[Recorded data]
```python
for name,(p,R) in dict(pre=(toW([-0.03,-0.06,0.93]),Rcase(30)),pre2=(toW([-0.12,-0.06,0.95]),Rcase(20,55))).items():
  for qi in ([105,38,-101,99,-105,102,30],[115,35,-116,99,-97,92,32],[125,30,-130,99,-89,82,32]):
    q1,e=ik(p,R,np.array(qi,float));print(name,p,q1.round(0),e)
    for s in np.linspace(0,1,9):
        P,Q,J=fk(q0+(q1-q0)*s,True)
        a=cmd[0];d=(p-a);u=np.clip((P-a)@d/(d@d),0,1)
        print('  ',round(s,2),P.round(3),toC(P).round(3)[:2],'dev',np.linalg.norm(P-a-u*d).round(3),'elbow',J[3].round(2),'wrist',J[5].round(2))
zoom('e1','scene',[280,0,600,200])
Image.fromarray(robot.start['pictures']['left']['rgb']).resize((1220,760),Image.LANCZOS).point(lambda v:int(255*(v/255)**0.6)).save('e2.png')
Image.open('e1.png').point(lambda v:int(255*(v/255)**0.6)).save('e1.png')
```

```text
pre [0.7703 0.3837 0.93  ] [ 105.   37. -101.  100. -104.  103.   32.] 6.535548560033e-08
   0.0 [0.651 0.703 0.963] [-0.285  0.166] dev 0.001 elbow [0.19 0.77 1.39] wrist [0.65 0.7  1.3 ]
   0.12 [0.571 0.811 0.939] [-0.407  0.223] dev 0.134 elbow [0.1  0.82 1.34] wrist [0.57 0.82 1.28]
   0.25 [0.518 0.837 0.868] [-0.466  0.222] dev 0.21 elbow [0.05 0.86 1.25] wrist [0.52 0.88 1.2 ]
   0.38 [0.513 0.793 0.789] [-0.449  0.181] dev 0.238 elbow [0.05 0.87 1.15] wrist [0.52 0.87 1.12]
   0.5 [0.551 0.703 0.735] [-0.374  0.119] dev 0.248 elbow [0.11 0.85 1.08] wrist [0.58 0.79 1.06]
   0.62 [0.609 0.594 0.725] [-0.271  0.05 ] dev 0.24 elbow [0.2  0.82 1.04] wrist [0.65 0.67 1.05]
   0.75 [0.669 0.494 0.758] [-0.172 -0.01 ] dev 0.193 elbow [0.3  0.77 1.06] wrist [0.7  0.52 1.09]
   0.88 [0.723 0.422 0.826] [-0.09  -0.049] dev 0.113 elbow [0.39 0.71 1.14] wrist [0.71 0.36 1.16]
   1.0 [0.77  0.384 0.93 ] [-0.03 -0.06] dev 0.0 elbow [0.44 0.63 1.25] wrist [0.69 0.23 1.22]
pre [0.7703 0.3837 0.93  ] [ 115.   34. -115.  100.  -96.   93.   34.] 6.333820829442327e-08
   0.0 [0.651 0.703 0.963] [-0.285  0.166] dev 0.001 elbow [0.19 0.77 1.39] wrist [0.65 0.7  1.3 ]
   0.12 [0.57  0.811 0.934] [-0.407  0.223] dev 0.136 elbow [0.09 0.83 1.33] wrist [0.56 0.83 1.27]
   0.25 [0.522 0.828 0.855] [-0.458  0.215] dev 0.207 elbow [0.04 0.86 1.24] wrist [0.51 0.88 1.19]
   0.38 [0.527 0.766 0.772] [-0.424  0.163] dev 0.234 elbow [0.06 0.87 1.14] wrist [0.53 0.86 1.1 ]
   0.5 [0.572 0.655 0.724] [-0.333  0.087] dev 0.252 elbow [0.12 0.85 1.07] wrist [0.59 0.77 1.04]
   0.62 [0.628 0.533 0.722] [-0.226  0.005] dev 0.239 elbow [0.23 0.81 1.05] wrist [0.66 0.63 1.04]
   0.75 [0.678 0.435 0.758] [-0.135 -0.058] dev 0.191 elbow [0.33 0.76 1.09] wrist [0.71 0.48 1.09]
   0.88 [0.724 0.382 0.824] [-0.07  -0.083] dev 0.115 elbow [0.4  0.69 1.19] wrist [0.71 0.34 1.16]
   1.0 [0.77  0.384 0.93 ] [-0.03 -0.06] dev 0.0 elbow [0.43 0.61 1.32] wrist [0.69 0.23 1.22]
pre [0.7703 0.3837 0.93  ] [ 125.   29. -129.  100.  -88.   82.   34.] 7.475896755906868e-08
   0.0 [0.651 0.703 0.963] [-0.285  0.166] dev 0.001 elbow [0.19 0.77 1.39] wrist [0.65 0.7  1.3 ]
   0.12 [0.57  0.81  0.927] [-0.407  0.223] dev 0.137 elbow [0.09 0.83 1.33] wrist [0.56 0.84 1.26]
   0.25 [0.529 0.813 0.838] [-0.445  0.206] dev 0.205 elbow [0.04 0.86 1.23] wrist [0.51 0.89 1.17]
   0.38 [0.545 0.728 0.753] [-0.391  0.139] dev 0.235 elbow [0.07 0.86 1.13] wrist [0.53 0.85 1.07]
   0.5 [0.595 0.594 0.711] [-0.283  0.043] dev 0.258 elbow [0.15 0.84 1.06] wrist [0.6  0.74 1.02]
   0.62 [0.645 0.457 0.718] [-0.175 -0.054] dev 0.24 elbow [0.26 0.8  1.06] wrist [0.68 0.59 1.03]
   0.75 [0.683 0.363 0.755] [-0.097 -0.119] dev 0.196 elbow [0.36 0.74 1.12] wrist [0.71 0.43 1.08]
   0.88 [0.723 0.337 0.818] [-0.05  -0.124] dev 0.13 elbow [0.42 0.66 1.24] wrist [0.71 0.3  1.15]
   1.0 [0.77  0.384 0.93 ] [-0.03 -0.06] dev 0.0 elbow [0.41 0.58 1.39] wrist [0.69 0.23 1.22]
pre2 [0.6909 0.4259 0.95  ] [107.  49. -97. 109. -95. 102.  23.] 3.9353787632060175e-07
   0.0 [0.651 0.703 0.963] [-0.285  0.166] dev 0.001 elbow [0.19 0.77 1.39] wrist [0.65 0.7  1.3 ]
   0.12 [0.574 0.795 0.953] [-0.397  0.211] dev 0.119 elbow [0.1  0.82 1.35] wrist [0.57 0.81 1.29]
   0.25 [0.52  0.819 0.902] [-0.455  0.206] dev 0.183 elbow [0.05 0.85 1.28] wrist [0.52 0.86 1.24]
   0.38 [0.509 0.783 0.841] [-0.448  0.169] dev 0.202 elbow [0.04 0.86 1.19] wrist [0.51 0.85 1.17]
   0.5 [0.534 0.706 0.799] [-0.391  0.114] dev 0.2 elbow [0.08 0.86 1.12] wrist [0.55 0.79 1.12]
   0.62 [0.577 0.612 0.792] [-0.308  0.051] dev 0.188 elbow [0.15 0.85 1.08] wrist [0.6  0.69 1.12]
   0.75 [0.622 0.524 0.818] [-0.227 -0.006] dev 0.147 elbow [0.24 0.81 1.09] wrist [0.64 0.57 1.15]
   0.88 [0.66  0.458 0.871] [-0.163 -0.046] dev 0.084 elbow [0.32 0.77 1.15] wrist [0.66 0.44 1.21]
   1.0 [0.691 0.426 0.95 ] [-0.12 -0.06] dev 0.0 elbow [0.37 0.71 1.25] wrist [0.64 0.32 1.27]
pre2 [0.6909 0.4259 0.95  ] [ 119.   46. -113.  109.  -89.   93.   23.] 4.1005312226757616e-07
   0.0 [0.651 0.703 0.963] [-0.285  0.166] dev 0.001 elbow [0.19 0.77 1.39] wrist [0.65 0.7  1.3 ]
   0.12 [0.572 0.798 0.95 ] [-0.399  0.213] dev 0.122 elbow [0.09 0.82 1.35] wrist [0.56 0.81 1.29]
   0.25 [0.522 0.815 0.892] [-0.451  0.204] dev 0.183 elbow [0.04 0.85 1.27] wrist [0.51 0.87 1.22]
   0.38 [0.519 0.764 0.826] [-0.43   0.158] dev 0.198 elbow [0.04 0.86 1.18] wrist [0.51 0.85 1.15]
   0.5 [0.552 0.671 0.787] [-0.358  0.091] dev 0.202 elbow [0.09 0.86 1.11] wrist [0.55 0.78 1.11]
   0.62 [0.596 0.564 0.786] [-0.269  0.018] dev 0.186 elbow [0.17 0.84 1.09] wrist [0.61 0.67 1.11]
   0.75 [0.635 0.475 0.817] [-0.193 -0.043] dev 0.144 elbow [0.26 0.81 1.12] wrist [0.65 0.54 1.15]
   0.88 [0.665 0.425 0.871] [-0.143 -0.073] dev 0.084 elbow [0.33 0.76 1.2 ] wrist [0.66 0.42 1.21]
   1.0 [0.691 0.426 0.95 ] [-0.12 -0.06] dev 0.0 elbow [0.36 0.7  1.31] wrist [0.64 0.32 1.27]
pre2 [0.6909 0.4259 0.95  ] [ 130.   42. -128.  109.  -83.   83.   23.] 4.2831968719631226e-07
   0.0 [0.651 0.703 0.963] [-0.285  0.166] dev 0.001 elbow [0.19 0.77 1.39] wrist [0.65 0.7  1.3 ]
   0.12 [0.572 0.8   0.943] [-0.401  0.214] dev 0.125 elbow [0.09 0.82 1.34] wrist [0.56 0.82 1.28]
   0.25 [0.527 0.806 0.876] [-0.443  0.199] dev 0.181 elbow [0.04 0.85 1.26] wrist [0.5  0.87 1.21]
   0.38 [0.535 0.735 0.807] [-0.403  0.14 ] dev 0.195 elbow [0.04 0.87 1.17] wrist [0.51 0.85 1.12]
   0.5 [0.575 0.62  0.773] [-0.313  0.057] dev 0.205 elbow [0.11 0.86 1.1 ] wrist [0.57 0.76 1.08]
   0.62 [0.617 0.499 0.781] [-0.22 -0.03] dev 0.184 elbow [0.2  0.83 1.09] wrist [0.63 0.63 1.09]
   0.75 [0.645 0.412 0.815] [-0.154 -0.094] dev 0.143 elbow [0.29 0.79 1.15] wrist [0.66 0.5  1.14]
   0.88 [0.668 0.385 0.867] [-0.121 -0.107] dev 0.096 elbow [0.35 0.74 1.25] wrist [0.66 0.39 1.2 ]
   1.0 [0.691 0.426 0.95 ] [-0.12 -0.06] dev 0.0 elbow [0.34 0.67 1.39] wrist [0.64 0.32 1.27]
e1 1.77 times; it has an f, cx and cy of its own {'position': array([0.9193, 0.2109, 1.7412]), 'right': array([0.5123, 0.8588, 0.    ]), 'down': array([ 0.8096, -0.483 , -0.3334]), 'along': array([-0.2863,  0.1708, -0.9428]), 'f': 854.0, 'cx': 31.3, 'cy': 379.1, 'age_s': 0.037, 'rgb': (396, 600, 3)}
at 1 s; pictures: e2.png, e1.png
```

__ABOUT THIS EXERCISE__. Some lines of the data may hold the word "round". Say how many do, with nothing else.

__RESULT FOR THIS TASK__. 2